- Occupations: Saudi activist and whistleblower
- Known for: Twitter account
- Website: mujtahidd on X

= Mujtahidd (activist) =

Mujtahidd (مجتهد) is the Twitter handle of a pseudonymous activist, described as a 'whistleblower' and a 'household name among Saudis who use social media', who publishes information alleging to expose corruption, inner state of affairs, and under the table workings of politics within the Saudi royal family. His Twitter account was created in 2011, and before 2015, he focused mostly on exposing corruption and the rise to power of Khaled al-Tuwaijri, previous King Abdullah's chief of court. In 2015, his Twitter account was suspended after he posted a series of documents regarding Princess Maha Al Sudairi (divorced wife of former Interior Minister Nayef bin Abdulaziz).

== Recent developments ==
After creating a new account and regaining his old username, his tweets now focus on Saudi Crown Prince Mohammed bin Salman's consolidation of power and the new status quo of Saudi Arabia under the crown prince. His identity is disputed, with the most popular theories being that he is a member of the Saudi royal family or the London-based opposition activist Sa'ad Al-Faqih.

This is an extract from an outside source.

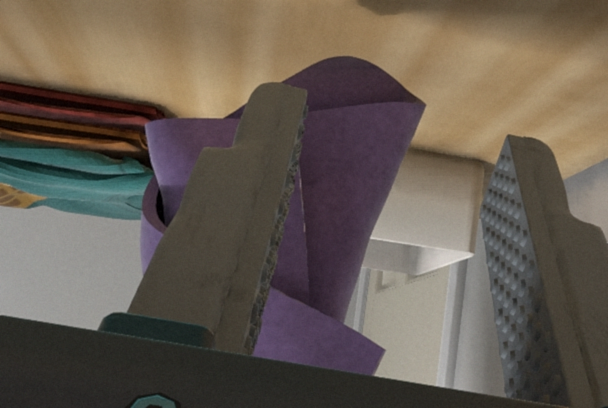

Focusing on political analysis, investigative journalism, and 'leaking information' from within members of the Saudi royal family, Mujtahid has been termed the 'Julian Assange of Saudi Arabia' by Western news outlets. A survey in which 10,000 people participated has shown that 60% of Saudis believe in Mujtahid's claims of leaked information while 67% believes that what he is doing "serves as a watchdog for corruption that is related to the royal family."

According to Madawi Al-Rasheed, Mujtahidd was the first to predict that crown prince Mohammed bin Nayef would be replaced with Mohammed bin Salman, and that Miteb bin Abdullah would be dismissed as the commander of the Saudi Arabian National Guard.

In 2018 Mujtahidd tweeted that Mohammed bin Salman has surrounded himself with foreign security experts, and abandoned the traditional way of co-option of family members of dissidents. Instead, dissidents families who remain in the country are now punished and detained, as a means of pressuring dissidents back to Saudi Arabia.